Further information is found in RFC3258:

<http://tools.ietf.org/html/rfc3258&gt;

Remember to disable PMTU discovery on your DNS servers if you are using this.

Paul

DNS uses TCP for more than just XFR. For instance, if you're running a
resolver that doesn't do EDNS0, and you hit an (increasingly common) DNSSEC
signed reply, it's going to be over 512 bytes and the lack of EDNS0 will
cause it to re-ask via TCP.

Just mentioning it because the sort of sites that think TCP==XFR are the
sort most likely to be running firewalls that munch the EDNS0 bits, and
are setting themselves up for big surprises in the very near future.

Max Larson Henry wrote:

    > has someone experience in anycast ipv4 networks (to support DNS)?

    "Never been done" "Dangerous" "TCP does not work" etc etc etc.
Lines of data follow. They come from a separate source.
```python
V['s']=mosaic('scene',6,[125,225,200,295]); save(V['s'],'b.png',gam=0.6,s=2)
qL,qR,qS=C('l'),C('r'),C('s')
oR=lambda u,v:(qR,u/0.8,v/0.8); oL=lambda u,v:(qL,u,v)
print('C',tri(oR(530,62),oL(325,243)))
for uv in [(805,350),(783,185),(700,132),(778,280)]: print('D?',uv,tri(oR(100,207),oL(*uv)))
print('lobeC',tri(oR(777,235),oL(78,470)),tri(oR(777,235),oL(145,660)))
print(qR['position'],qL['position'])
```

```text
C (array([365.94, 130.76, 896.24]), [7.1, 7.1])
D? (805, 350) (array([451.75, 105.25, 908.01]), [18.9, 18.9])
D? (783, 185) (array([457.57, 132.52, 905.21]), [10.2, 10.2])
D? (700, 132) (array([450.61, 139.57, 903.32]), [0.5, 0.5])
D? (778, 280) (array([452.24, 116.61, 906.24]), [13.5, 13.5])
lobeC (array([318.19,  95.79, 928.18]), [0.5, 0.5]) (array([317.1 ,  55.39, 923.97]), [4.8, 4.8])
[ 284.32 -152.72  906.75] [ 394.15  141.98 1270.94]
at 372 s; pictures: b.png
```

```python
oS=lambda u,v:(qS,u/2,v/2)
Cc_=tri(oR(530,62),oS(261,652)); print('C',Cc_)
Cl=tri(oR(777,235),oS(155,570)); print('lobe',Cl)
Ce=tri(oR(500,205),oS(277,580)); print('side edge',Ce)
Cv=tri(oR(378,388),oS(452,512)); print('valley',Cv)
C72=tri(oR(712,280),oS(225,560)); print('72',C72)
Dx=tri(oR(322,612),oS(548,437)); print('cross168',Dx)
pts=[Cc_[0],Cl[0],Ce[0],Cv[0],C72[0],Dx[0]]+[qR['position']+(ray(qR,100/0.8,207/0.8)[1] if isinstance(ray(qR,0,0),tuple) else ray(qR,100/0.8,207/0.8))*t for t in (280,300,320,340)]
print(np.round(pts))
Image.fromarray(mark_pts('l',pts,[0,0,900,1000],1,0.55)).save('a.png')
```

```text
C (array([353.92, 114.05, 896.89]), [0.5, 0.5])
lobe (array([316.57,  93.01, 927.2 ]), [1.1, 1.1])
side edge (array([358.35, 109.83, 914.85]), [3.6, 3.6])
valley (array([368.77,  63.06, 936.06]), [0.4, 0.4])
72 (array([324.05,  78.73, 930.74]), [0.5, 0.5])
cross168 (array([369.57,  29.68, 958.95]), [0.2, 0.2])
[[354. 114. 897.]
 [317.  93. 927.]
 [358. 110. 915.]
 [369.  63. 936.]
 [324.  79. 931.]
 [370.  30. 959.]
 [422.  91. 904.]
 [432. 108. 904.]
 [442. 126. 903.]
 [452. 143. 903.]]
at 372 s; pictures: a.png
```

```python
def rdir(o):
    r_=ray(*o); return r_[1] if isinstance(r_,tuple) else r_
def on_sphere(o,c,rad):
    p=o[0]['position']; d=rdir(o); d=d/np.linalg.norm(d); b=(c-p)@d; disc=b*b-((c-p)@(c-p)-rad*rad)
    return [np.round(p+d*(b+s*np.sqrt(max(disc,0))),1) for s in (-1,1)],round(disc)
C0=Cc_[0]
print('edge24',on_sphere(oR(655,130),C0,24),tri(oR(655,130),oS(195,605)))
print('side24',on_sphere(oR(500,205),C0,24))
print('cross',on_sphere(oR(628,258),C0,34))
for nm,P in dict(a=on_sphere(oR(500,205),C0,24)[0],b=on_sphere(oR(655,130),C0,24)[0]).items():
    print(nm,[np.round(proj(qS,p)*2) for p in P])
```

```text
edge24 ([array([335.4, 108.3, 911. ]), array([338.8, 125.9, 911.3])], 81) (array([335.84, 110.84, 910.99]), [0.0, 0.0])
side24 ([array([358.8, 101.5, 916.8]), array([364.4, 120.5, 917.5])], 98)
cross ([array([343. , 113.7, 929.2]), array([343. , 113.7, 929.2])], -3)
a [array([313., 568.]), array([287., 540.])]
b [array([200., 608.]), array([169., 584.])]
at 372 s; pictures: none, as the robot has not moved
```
- Yes but as for DNS, anycast is essentially used for user requests
(UDP) not to perform zone transfer(TCP).

Also that would work, unless you have a very unstable routing table that
makes the node swap all the time.

Please also note that if a DNS answer does not fit inside a a UDP packet
(default 512, MTU with EDNS0) that the fallback is TCP mode...

John Payne wrote:
[..]

Can't really tell if you're being serious here due to caffeine
underrun.

As it is already almost 15:00 in Europe (and it is a friday), take a
guess :wink: Also note the next line I wrote and the point to the google,
which you now have done for the person, who probably is also having a
lazy friday afternoon :wink:

Greets,
Jeroen

* Jeroen Massar:

Simple recipe:
- Box with:
   - Your favourite OS
   - Quagga or OpenBGPd
   - Your favourite DNS server
- Announce the IP of the anycast node in BGP
- Monitor the DNS server, when it does not work kill your local BGPd
   and notify the admins that it broke

This is fine if you just use BGP to indirectly hook into your IGP.
For global anycast, you need a sufficiently short prefix with no
non-anycast services on it. This can be difficult to justify for
newcomers.

--==_Exmh_1269611568_4209P
Content-Type: text/plain; charset=us-ascii

> - Yes but as for DNS, anycast is essentially used for user requests (UDP)
> not to perform zone transfer(TCP).

DNS uses TCP for more than just XFR. For instance, if you're running a
resolver that doesn't do EDNS0, and you hit an (increasingly common) DNSSEC
signed reply, it's going to be over 512 bytes and the lack of EDNS0 will
cause it to re-ask via TCP.

DNSSEC depends on EDNS and DO being set in the EDNS OPT record, so
won't get DNSSEC records, except in response to * queries, for non
EDNS queries.

Just mentioning it because the sort of sites that think TCP==XFR are the
sort most likely to be running firewalls that munch the EDNS0 bits, and
are setting themselves up for big surprises in the very near future.

Mark

This is a general reference that tries hard not to be DNS-specific:

  http://www.ietf.org/rfc/rfc4786.txt

These are two papers written whilst at ISC describing many aspects of how ISC did what you are talking about with the F root nameserver:

  http://ftp.isc.org/isc/pubs/tn/isc-tn-2003-1.txt
  http://ftp.isc.org/isc/pubs/tn/isc-tn-2004-1.txt

This is a rendering of the OSPF/IGP anycast tech note above as a USENIX paper:

  http://www.usenix.org/events/usenix04/tech/sigs/full_papers/abley/abley.pdf

This is a more sarcastic article about anycast that was published in the USENIX publication ;login:

  http://www.usenix.org/publications/login/2008-02/openpdfs/abley.pdf

This is a presentation about building nameserver clusters that was presented at NANOG 34:

  http://nanog.org/meetings/nanog34/presentations/abley.nameservers.pdf

Joe

The number of DNS queries for user requests that are in UDP in IPv4
is nearly all. When you start seeing hosts with more than a couple
of AAAA records, you will start seeing more user requests in TCP.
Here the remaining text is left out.